By Woodie Francis, Product Marketing Manager-Hydraulic Actuators, Parker Hannifin Corp.

At the Nevada Solar One parabolic trough power plant, hydraulic actuator devices, designed and built by Parker Hannifin, rotate and tilt the solar collector assemblies (curved mirrored surfaces) as they track the sun’s motion each day through the desert sky. The actuators also control minor adjustments to the position of the arrays to compensate for the effects of wind pressure, as well as locking them for safe storage against high wind and dust storms.

Located in Boulder City, about 25 miles south of Las Vegas, Nevada Solar One is a 64 MW solar thermal plant and ranks as the world’s third largest solar energy field. Spanning 300 acres, this is the first large solar plant of this kind to be built in the United States in over 15 years. It will generate approximately 129 million kilowatt hours of solar electricity annually.

Acciona Solar Power (ASP), a unit of Spain’s Acciona Group, selected Parker to develop the solar panels’ motion control system. The amount of solar electricity Solar One will produce illustrates the potential for more parabolic trough systems in the southwestern United States.

Parabolic trough systems use a different technology than the photovoltaic solar panels common on rooftops. Parabolic trough power plants use concentrated sunlight, in place of fossil fuels, to provide the necessary thermal energy to drive a conventional power plant. Curved mirrored surfaces, which are parabolic shaped, concentrate the sun’s heat on a receiver tube, or pipe, located at the focus of the mirrors. A heat transfer fluid (usually a synthetic or mineral oil) passes through the receiver tube to achieve temperatures as high as 700 F. This fluid is used to produce steam/vapor that drives a conventional turbine/generator system to produce electricity.

To capture maximum sun exposure, the solar collector assemblies at Solar One track the sun throughout the day. Positioning the collectors is the job of Parker’s self-contained hydraulic system. This is Parker’s third solar power project.

At the Solar One energy field, 760 solar collector assemblies are aligned in parallel rows on a north-to-south axis, enabling the single-axis troughs to track the sun from east to west throughout the day ensuring that the sun is focused on the receiver tubes.
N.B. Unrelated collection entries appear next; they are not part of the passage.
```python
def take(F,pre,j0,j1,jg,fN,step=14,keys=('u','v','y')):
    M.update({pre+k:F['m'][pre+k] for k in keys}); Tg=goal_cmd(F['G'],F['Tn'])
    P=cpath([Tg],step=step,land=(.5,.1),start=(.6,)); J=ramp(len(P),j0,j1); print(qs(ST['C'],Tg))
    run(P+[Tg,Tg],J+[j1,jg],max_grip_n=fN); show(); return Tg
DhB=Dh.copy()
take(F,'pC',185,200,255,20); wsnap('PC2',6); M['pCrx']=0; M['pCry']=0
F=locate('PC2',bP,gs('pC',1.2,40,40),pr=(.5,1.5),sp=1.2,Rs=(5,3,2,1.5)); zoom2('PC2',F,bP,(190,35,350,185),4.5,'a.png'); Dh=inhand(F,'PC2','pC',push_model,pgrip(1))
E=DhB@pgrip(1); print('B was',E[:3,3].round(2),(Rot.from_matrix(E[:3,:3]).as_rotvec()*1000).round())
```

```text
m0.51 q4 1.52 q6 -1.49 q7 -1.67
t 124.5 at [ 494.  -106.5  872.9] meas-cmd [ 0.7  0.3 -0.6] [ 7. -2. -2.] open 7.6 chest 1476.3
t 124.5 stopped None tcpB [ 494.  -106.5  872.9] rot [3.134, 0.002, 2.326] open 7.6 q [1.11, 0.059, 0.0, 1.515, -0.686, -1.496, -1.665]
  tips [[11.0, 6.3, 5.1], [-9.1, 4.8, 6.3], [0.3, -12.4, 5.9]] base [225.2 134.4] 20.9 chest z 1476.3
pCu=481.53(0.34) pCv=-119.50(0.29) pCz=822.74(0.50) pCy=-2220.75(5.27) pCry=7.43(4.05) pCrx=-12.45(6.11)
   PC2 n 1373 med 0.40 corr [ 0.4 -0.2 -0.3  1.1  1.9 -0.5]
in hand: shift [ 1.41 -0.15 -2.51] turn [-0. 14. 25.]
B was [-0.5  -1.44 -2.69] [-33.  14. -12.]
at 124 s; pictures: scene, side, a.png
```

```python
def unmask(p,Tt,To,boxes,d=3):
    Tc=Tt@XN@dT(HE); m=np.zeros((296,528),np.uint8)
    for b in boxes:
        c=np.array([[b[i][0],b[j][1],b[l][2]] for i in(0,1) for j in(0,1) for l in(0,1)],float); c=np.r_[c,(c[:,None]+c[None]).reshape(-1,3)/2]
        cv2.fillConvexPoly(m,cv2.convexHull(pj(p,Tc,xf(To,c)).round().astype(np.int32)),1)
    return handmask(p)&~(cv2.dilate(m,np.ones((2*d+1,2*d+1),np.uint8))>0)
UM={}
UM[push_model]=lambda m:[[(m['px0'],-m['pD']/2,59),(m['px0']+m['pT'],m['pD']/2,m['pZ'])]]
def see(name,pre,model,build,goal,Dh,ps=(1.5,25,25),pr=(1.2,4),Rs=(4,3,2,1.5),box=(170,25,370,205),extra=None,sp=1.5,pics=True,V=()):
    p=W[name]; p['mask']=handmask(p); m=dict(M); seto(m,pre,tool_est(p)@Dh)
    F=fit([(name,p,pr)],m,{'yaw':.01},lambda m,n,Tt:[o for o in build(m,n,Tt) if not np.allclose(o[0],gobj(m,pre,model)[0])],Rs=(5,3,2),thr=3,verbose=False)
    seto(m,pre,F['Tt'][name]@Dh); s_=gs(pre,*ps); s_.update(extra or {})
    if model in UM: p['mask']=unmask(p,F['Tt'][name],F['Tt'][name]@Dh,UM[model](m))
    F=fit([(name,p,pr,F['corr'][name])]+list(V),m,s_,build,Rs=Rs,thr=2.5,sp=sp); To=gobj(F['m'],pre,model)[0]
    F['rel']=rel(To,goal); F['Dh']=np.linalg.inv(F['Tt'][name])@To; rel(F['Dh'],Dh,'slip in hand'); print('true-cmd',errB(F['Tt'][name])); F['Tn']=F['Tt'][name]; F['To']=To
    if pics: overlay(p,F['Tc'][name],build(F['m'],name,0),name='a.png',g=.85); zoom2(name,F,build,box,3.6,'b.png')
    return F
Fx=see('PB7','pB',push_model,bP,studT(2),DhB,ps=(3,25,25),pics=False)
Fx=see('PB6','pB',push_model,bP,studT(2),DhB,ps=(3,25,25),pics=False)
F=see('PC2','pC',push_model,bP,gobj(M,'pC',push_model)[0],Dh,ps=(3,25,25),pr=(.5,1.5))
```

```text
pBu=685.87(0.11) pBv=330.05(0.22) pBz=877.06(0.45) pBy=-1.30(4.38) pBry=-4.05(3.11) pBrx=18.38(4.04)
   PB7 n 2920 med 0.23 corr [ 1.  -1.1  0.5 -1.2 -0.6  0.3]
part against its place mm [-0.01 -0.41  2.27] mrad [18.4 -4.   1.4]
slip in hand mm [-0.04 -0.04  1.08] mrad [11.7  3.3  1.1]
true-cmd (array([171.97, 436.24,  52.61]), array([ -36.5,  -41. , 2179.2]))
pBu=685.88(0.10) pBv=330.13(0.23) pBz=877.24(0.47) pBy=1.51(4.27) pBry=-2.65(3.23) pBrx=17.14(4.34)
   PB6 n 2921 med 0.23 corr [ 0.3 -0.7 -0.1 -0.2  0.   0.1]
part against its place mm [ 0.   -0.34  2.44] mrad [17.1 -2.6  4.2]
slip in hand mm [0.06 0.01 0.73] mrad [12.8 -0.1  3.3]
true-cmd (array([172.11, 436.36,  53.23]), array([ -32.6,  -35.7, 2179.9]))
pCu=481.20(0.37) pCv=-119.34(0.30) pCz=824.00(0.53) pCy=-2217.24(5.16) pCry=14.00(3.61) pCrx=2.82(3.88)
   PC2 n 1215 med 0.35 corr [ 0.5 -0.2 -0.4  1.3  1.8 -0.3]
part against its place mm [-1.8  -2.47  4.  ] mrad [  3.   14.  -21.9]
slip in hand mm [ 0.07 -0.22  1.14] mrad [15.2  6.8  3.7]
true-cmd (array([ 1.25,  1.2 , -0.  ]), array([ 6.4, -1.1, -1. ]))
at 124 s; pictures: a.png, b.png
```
A single actuator positions each of the 760 solar collectors, comprised of 12 mirrored surfaces about 8 meters in length. There are 9,120 collector modules in the Solar One field.

When ASP began talking with Parker about a motion control system to rotate the solar panels at Boulder, company engineers were adamant about the need for more power, simple operation and a maintenance-free system. The power and precise position control associated with hydraulic systems led ASP engineers to work with Parker on the hydraulic motion system. Parker had to ensure that the motion control would be powerful enough to accurately track the sun during the day and provide safe, secure stowing of the panels at night.

The self-contained hydraulic system that Parker designed uses the same fluid to both power the system and to lubricate it. This design will deliver nearly maintenance-free operation for over 20 years. The fluid within the system is self contained and there are no filters to change, reducing hydraulic maintenance.

The Parker system on each of the 760 solar collectors is comprised of a Parker HTR300 Series rack and pinion hydraulic actuator, control valves, solenoid valves, pumps, cylinders, seals and wear bands and pre-bent tubing/fitting assemblies. Parker provides all components in the hydraulic system. In addition to powering and positioning the solar collectors, the Parker actuators provide lockdown capabilities with wind load control up to 84 mph to protect the solar arrays while in stow.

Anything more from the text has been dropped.